Capital Asset Pricing Model (CAPM)
The capital asset pricing model (CAPM) is a model that describes the relationship between risk and expected return for assets. It is a widely used model in finance and investment theory.
The CAPM states that the expected return of an asset is equal to the risk-free rate of return plus a risk premium. The risk premium is the additional return that investors demand for taking on the risk of the asset.
The risk premium is calculated as the product of the beta of the asset and the market risk premium. The beta of an asset is a measure of its volatility relative to the market. The market risk premium is the difference between the expected return of the market and the risk-free rate of return.
Formula for CAPM
The formula for the CAPM is:
E(r) = r f + β(r m − r f)
where:
- E(r) is the expected return of the asset
- r f is the risk-free rate of return
- β is the beta of the asset
- r m is the expected return of the market
MCQs on Capital Asset Pricing Model
- Which of the following is not a factor that affects the beta of an asset?
- The volatility of the asset
- The correlation of the asset with the market
- The risk-free rate of return
- The market risk premium
The answer is The risk-free rate of return. The risk-free rate of return does not affect the beta of an asset. The beta of an asset is a measure of its volatility relative to the market. The risk-free rate of return is the return of an asset that is free of risk.
- Which of the following is the market risk premium?

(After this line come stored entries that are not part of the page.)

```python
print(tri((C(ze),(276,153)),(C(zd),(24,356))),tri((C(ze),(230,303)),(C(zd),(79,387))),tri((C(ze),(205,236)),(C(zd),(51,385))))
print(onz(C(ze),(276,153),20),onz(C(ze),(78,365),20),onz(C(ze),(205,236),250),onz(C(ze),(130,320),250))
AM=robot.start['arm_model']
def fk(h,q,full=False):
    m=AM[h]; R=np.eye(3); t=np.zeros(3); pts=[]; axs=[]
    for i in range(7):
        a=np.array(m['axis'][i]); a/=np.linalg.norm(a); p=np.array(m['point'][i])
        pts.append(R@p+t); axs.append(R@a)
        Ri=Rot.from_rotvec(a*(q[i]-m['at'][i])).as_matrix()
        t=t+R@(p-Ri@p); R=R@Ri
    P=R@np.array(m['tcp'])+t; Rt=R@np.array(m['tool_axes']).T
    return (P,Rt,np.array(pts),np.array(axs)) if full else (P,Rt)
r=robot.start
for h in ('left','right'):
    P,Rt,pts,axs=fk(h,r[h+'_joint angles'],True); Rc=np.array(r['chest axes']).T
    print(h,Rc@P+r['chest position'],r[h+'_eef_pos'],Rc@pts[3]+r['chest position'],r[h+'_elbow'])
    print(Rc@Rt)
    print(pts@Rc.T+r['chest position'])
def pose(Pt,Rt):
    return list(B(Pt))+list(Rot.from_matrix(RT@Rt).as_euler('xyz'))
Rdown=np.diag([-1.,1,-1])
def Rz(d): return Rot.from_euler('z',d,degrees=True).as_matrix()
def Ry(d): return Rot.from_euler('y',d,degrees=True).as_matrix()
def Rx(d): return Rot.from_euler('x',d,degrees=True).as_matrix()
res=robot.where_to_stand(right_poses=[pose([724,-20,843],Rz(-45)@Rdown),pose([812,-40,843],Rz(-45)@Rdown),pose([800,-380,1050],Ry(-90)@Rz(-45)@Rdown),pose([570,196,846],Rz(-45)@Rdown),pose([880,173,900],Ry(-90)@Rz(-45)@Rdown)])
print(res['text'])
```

- The difference between the expected return of the market and the risk-free rate of return
- The difference between the expected return of an asset and the risk-free rate of return
- The product of the beta of an asset and the market risk premium
- The volatility of an asset
The answer is The difference between the expected return of the market and the risk-free rate of return. The market risk premium is the additional return that investors demand for taking on the risk of the market.
Conclusion
The CAPM is a useful model for understanding the relationship between risk and return. It can be used to help investors make informed investment decisions.
Here are some additional tips for using the CAPM:
- Use a reliable source for the beta of the asset.
- Consider the time horizon of the investment.
- Consider the risk tolerance of the investor.
- Use the CAPM as a guide, not a guarantee.